Alessa - 2017-08-22, 08:57

Czuję się psychicznie pusta, wyprana z uczuć.
Żurawek - 2017-09-20, 22:14

Mam niby jakieś obowiązki, a przecież pustka, jakby zupełnie nie miało znaczenia czy wstanę, czy nie wstanę, czy zrobię coś czy nie zrobię.
Od dwóch dni właśnie tak się czuję. Pusto. Nic mi się nie chce. Żadnych uniesień, dołków. Nic. Pusto. Jałowo.

CzarnyAnioł - 2017-11-09, 14:02

interrupted napisał/a:
Często mam wrażenie, że poza pustką nie ma we mnie nic...

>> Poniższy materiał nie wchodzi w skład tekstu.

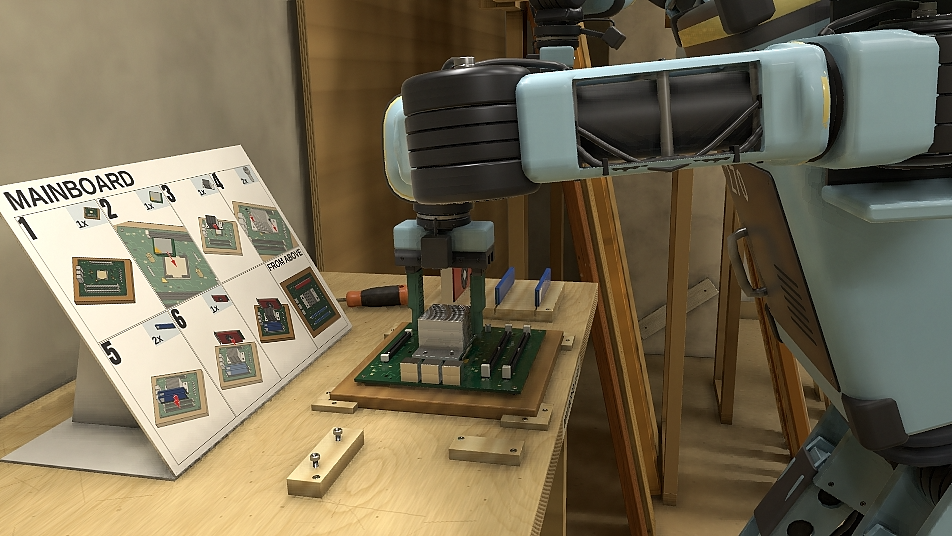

Mam dokładnie tak samo. To tak jakbym już dawno przestała odczuwać jakiekolwiek emocje Nie mogę płakać śmiać się. Udaje emocje udaje że jestem normalna Ale tak na prawdę wypaliłam się nie żyję na prawdę. To tak jakby odebrano mi powietrze i kazano oddychać nie potrafię, nie czuję nic prócz pustki.

Czy kiedyś będę normalna?

Alexxx - 2017-11-10, 19:57

CzarnyAnioł, Jakbym widziała siebie. Będziemy normalne jeśli tylko coś zmienimy w swoim życiu :(
CzarnyAnioł - 2017-11-10, 21:42

Alexxx Ale gdybyśmy tylko wiedziały co zmienić już dawno byśmy to zmieniły prawda? Tak jakbyśmy miały w sobie jedną zepsutą część która zaburza pracę innych. Szukamy jej żeby spróbować naprawić wymienić zobaczyć co da się z nią zrobić żeby zaczęła działać. Od dawna nie mogę jej znaleźć. Sprawdzając po kolei każdą część odpowiadającą za co innego. Dochodzę do wniosku że wszystkie są zepsute.
Czy da się mnie naprawić?

Alexxx - 2017-11-15, 00:46

CzarnyAnioł, Wymieńmy wszystkie nasze części. :P
CzarnyAnioł - 2017-11-15, 21:13

Alexxx Jeśli wymienimy wszystkie czy nadal możemy nazywać się tym kim jesteśmy ? Czy to będzie już zupełnie inna osoba ?
Alexxx - 2017-11-17, 19:01

CzarnyAnioł, Będziemy pewnie i tak częściowo sobą, może by tak naprawić część nas np. zapanować nad częścią naszych wad, leków. Sama nie wiem jak to zrobić. To wszystko bez sensu :( I tak jestem zepsuta.